This article could apply to any field of employment today, not just education. The “Other duties as assigned” clause at the end of most job descriptions has been used to expand employees horizons, drive employees to the point of burnout, and provide cause for termination.
Many schools today have a stated goal of creating life-long learners. Teachers realize the importance of continuing education credits in order to keep their certifications current, but there may be times when lesson plans need to change, new technologies need to be incorporated into those lesson plans and new strategies need to be crafted so that all learners can achieve to their potential.

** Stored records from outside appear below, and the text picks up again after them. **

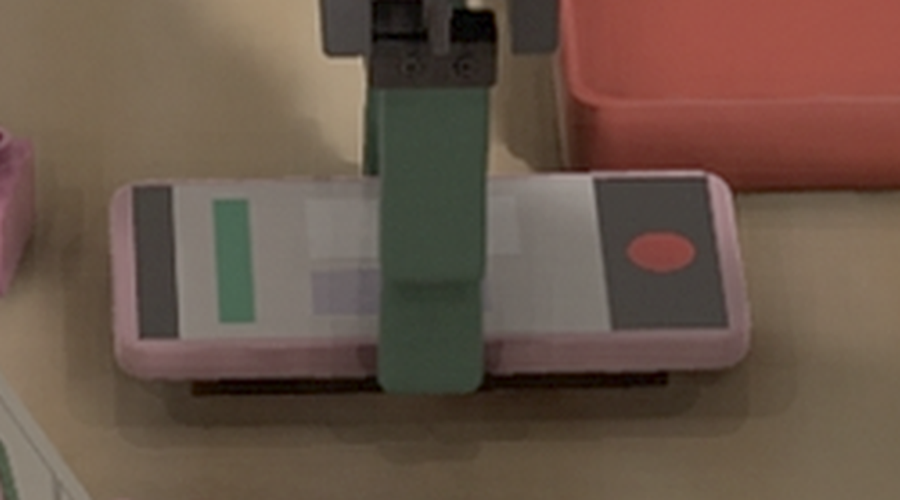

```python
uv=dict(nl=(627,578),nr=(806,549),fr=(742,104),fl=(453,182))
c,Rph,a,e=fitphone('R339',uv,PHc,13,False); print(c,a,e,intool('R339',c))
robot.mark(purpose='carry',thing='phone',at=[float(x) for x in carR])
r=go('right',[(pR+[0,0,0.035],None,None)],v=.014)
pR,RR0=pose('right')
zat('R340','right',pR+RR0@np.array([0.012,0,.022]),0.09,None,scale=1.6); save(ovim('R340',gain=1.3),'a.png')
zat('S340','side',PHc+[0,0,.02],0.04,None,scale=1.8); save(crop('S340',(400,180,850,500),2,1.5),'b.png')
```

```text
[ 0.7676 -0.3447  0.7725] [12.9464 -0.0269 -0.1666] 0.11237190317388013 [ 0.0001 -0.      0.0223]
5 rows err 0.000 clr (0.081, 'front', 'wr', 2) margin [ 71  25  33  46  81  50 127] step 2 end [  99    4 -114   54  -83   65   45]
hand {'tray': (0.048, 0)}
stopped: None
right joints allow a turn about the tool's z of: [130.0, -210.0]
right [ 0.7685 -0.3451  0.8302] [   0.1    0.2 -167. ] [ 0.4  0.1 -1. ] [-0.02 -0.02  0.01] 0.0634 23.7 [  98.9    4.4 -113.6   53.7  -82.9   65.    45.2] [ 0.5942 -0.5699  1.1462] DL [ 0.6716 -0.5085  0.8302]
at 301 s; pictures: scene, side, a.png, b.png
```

So as a teacher, what happens when you receive word that 5 of the students in your class this year speak no English? Two speak Spanish, two speak Chinese, one speaks Korean, and you’re expected to be able to communicate with them so they can grasp the learning points in your lesson plan and master them so they can demonstrate their knowledge on the state-mandated achievement tests.
Then there are the over-achievers, as well as those who wish they were someplace other than the classroom. They also need to demonstrate mastery on those tests.
This is when teachers realize they need to be life-long learners, too! If you expect your students to be life-long learners, then one of the best ways to teach this concept is to model it.
It helps to remember that education is all about change. If a student walks out of the classroom with a little more knowledge than when he or she came into the classroom, then learning has occurred. That means something has changed. Further, students “change” classes every day, and students progress from one grade level to the next. That certainly is an example of change. Teachers change, administrators change and even a student’s classmates change. It’s an atmosphere where change is constant.
So when someone finds a better way to do something in a school, and there’s someone who says, “I’m not going to change what I’ve done for the past 20 years,” that’s a person who really doesn’t know what education is all about.